Die gefühlte Zeit verweigern. Dem Tag die Wut der vergangenen Jahre entgegenhalten.
Wir verdunkeln die Fenster, stellen die Musik lauter. Schließen die Augen. Aber die Träume gleichen der Wirklichkeit und die Musik ist so traurig wie unsere sehr leisen Gedanken.
Wir reden von der Zukunft. Du sagst, dass es wieder Sommer wird. Aber wir wissen beide, dass der Frühling für immer vorüber ist.
Vielleicht erinnern sich die Bäume, dachte sie, an das erste Mal, als sich der Regen schwer auf ihre Blätter legte. Erfrischend zunächst, kühl und dann schwer. Wie sie auf den Wind warteten, damit er ihnen half das Wasser abzuschütteln, es erneut regnen zu lassen, diesmal aus eigener Kraft, um all das, was schwer auf ihnen lastete, los zu werden.
Oder an die Verwunderung, Verzückung als die Blätter sich das erste Mal färbten, an den heiligen Schreck, als sie sich lösten und zu Boden schwebten.
An den ersten Winter, als sich Schnee auf die nackten Äste legte, um sie zu trösten, zu wärmen, ihnen vom Frühling zu erzählen, der jetzt bald kommen würde, mit neuen Knospen, mit der Rückkehr der Vögel und ohne Schnee. Der Schnee würde warten müssen, sobald der Winter vorbei war, ganz hoch in den Wolken würde er alles betrachten, den Baum bewachen und die Liebenden zu ihm schicken, damit sie ihre Namen in seinen Stamm ritzten, um sich zu erinnern, irgendwann, wenn fast alles vergessen war und sie stehen vor diesem Baum ihrer Erinnerung und fragen sich, ob Bäume sich erinnern.
Ich verliere mein Gesicht, meine Vergangenheit. Das Alter zeichnet mein Gesicht nicht, es löscht die Züge aus. Alles verschwimmt. Es gibt mich nicht mehr. Ich bin die Leere. Ich bin ein Neubeginn ohne Zukunft, weil ich keine Vergangenheit habe. Meine Krankheit hat einen Namen. Ich nicht.

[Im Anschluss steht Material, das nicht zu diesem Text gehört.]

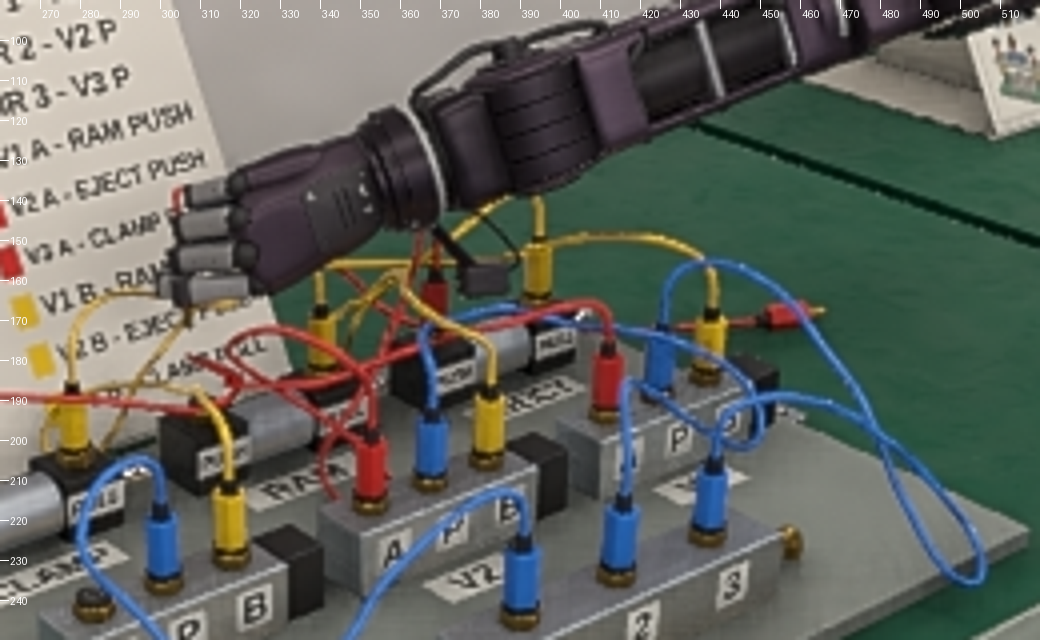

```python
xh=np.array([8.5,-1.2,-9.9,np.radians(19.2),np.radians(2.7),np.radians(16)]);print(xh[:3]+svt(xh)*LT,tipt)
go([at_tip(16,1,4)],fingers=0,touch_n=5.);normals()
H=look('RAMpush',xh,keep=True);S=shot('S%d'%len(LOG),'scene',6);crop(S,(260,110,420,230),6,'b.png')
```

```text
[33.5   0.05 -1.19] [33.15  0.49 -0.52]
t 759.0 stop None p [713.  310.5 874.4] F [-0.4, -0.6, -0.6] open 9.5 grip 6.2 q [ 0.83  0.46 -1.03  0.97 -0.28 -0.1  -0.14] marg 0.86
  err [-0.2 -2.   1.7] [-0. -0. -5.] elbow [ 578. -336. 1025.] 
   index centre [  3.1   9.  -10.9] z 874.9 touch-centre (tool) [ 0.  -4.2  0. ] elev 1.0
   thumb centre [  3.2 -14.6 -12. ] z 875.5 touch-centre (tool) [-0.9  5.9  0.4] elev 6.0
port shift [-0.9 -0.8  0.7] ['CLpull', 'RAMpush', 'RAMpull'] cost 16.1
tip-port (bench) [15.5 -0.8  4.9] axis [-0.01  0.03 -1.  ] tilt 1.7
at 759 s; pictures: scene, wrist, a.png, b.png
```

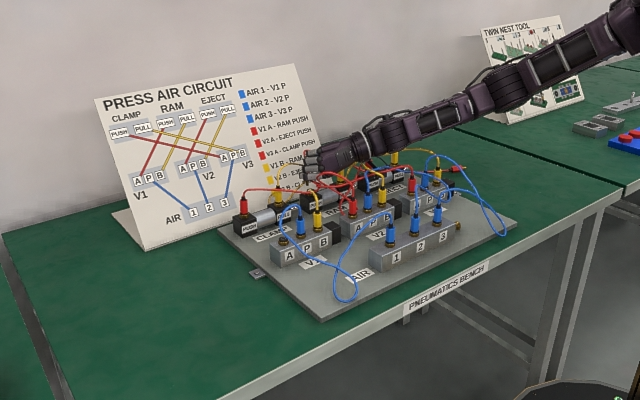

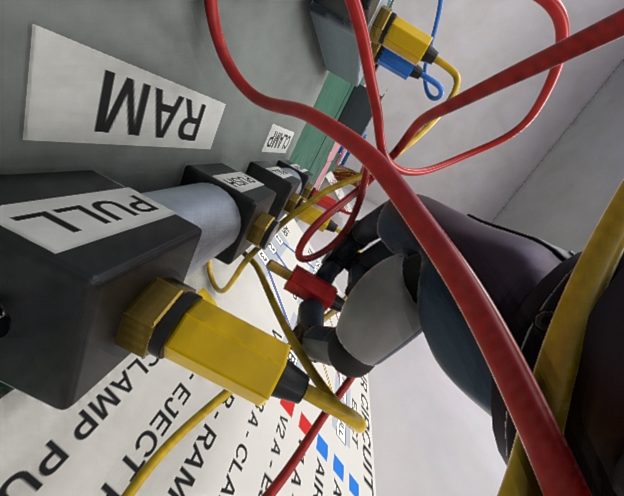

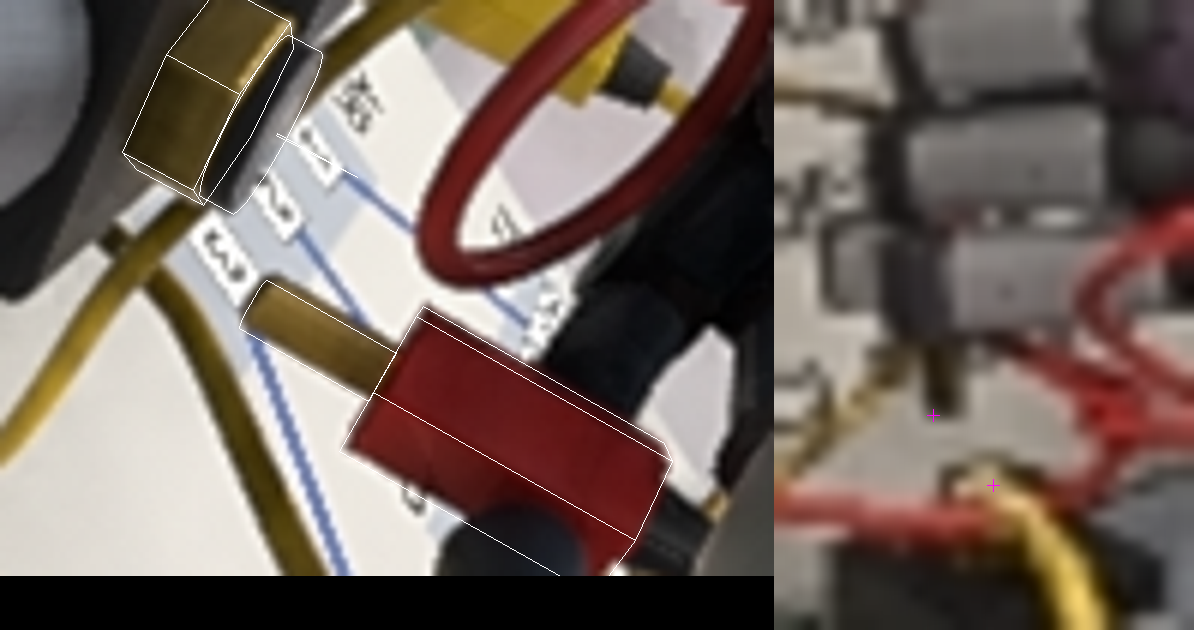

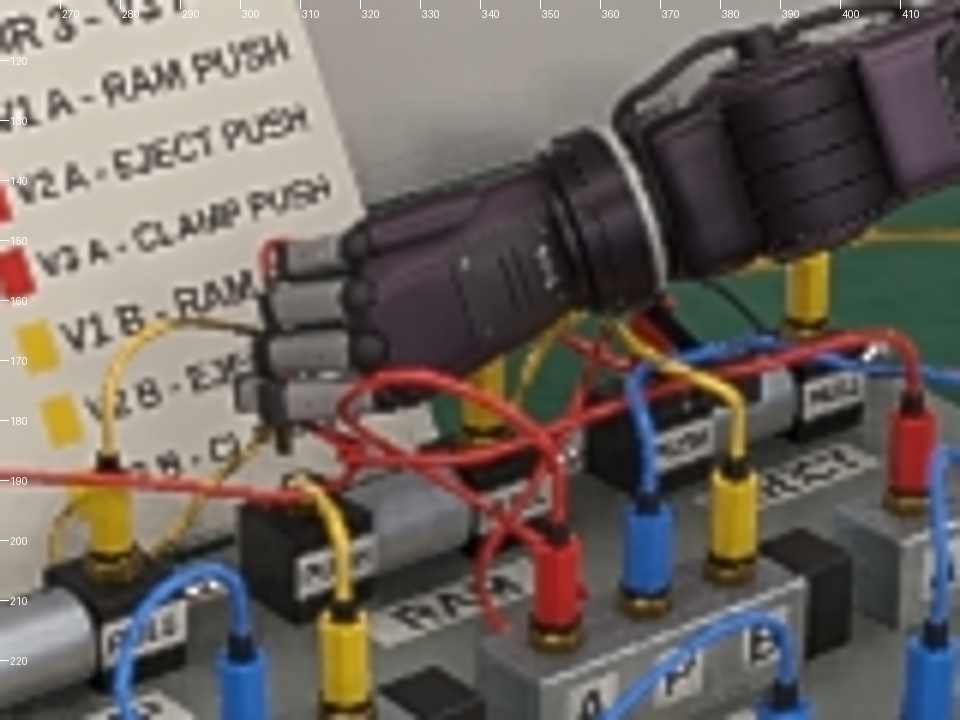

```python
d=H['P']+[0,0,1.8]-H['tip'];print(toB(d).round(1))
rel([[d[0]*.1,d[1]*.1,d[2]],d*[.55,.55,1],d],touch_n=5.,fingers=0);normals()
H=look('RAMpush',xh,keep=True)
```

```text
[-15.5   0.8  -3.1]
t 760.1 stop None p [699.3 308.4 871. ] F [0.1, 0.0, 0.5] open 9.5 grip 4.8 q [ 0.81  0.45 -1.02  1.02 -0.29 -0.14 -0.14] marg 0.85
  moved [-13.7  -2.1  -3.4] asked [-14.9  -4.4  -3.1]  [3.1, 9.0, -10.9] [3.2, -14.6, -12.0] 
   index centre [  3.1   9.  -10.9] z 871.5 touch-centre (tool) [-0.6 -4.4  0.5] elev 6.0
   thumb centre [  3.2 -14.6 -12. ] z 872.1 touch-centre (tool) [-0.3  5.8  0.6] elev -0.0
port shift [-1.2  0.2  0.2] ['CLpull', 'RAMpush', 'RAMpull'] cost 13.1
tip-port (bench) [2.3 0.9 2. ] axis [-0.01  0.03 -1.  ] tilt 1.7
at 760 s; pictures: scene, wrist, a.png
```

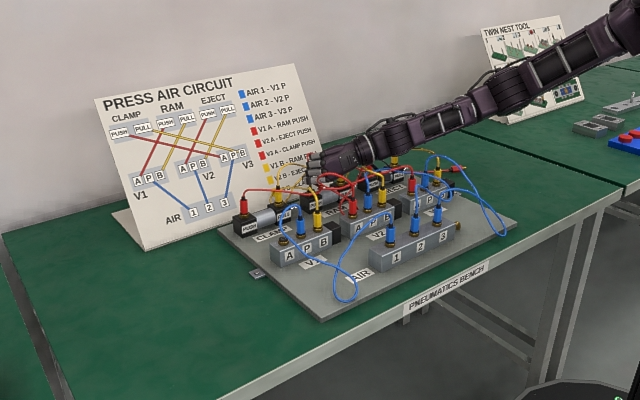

Der Sommer ist eine Lieblingsfrucht der Zeit. Aufgeweckt. Saftig und satt. Farbenfroh. Die Zeit ist eine Liebhaberin der Adjektive, weil sie die Macht hat, sie zu verändern. Veränderung und Stillstand. Und die Zeit, die über all das hinweg geht.
Die Zeit spielt mit uns, fällt ihre vorschnellen Urteile, zeichnet uns. Ein brauchbares Stück Geschichte, das uns zum Hals hinaus hängt. Ein dummes, kleinliches Geschwür.
Erst später wächst sie über sich hinaus. Und wir vertrauen uns an. Ändern uns. Zweifeln. Führen Gespräche, ohne uns den Worten zu verschreiben. Stellen die richtigen Fragen und rücken die Antworten ins falsche Licht.
Dann schweigen wir und etwas beginnt in der Stille zu wachsen.